100年前(正確には99年前)の大阪の先輩ガラス工、製壜工のビラ
(大阪製壜所争議団ビラ)
硝子工、製壜工、諸君お互いに苦しいではないか。今の世の中では資本家は遊んでおっても段々富み栄ていくが、我々労働者は一生懸命に稼いでも夜の目も寝んと働いても相変わらず貧乏ではないか。労働者は情けないものだが、その中でも我々ガラス職工ほどみじめなものはありはしない。焼け付くような熱火の前で汗を流して皆が骨と皮になるまで親方に搾(しぼ)り取られたのだ。
道を歩いていてもガラス工は一目見て直ぐわかる程栄養不良に陥っているではないか。その上なお、不景気だ、そら機械ができたという調子でいつ首が飛ぶかわからない。
不安でならないので私たちは色々考えた。そして弱い私たちも団結すれば力ができる事を知った。すなわちガラス労働組合を設立したのです。そして去る十一日に会社へ、解雇手当、賃金値上、その他待遇改善について嘆願したのですが、会社はすぐ拒絶しました。
今まで私たちは、猫のごとくおとなしく働いた。けれども会社の役人が口先で親切そうにいっておったのは皆うそであった。もう我慢できない、大阪にガラス工場はたくさんあり、そこには私たちと同じく苦しんでいる兄弟のいる事を考えれば、どうしても奮起せなければならない、兄弟諸君、私たちは死ぬるまで戦ってみます。私たちの勝つと負けるとは全大阪市の兄弟の運命を決するものだと思うから。

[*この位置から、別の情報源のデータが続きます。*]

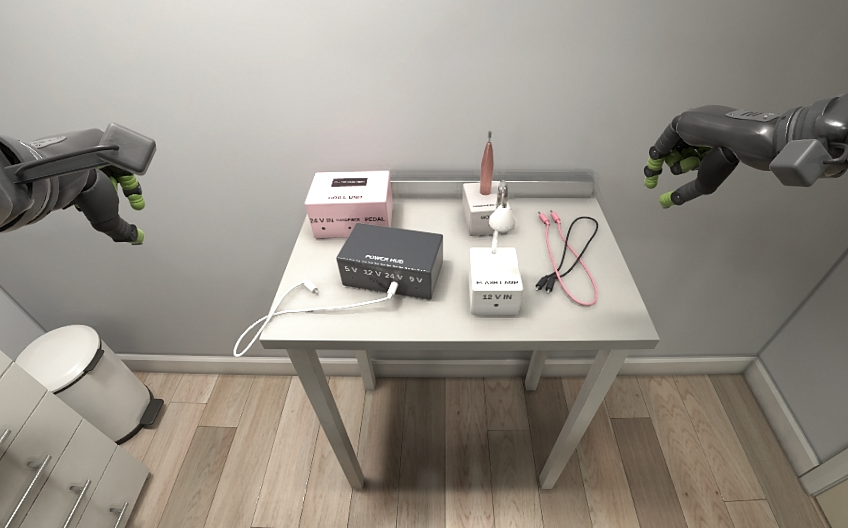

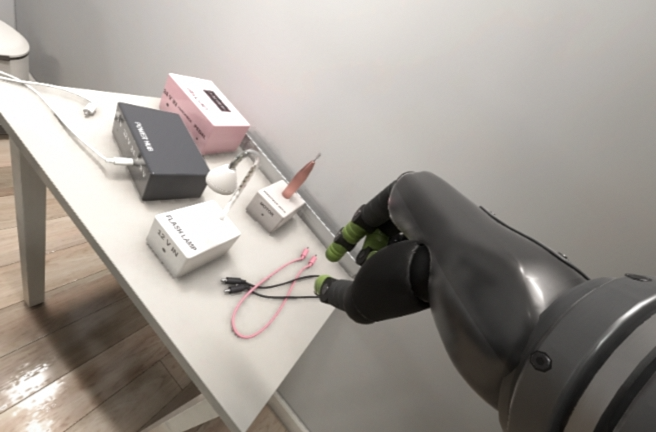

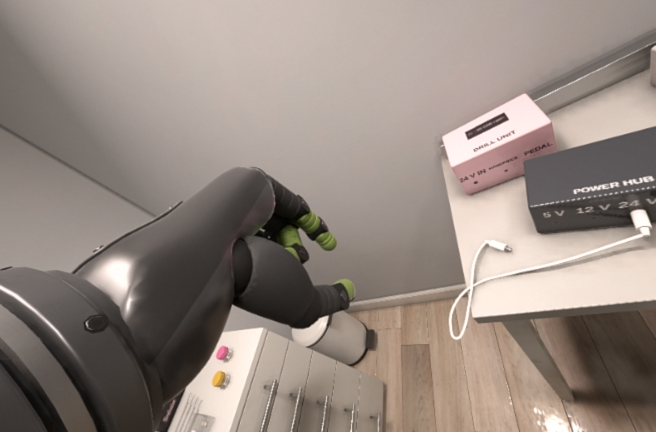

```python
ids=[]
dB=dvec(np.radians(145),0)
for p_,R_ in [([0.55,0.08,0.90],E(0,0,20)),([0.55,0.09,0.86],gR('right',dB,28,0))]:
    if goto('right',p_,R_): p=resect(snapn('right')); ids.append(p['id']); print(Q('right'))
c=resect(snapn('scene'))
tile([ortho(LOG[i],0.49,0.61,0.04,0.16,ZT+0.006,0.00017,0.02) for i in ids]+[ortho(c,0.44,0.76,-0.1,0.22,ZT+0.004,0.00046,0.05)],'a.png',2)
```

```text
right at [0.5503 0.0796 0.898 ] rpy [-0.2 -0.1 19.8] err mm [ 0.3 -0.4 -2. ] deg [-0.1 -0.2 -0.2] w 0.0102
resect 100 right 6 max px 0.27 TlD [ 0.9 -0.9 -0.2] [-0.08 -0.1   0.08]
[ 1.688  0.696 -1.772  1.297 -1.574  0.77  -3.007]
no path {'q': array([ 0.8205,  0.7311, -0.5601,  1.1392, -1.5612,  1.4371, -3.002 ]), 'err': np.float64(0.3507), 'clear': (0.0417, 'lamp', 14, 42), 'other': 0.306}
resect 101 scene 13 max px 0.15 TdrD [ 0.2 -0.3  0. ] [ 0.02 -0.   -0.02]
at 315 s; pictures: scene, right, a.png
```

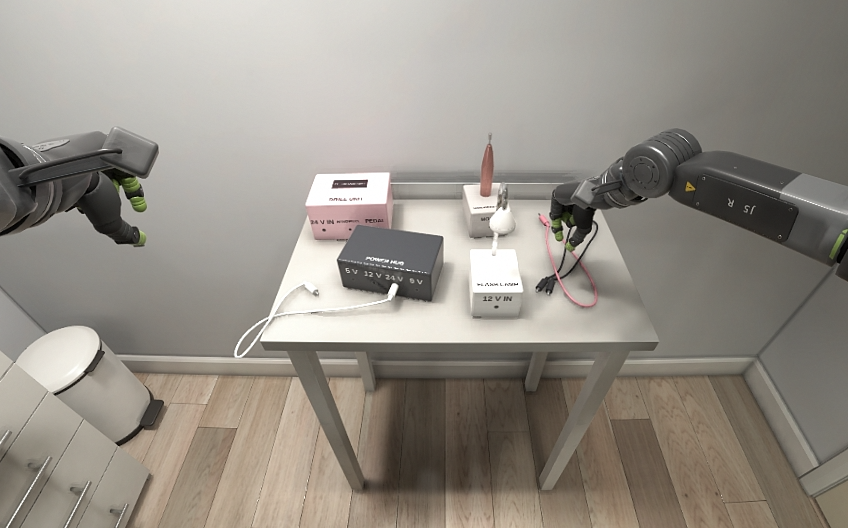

資本家の暴戻勝つか私たちの正義が勝利するか、これから火花を散らすであろう。
兄弟よ親愛なる同志よ願わくば絶大なる同情と応援とをせられよ
西区西九條大阪製壜所争議団 事務所 北区西野田江成町二九二
1923年の大阪製壜所争議団のビラです。
〈焼け付くような熱火の前で汗を流して皆が骨と皮になるまで親方に搾(しぼ)り取られたのだ〉
〈不景気だ、そら機械ができたという調子でいつ首が飛ぶかわからない。〉
現代の、今の製壜現場、ガラス製造現場そのものではないか。
〈不安でならないので私たちは色々考えた。そして弱い私たちも団結すれば力ができる事を知った。すなわちガラス労働組合を設立したのです。〉
そうなのです。99年前も今も働く労働者は団結すれば力を持てるのです。
全国のガラス製造労働者、製壜労働者は立ち上がろう!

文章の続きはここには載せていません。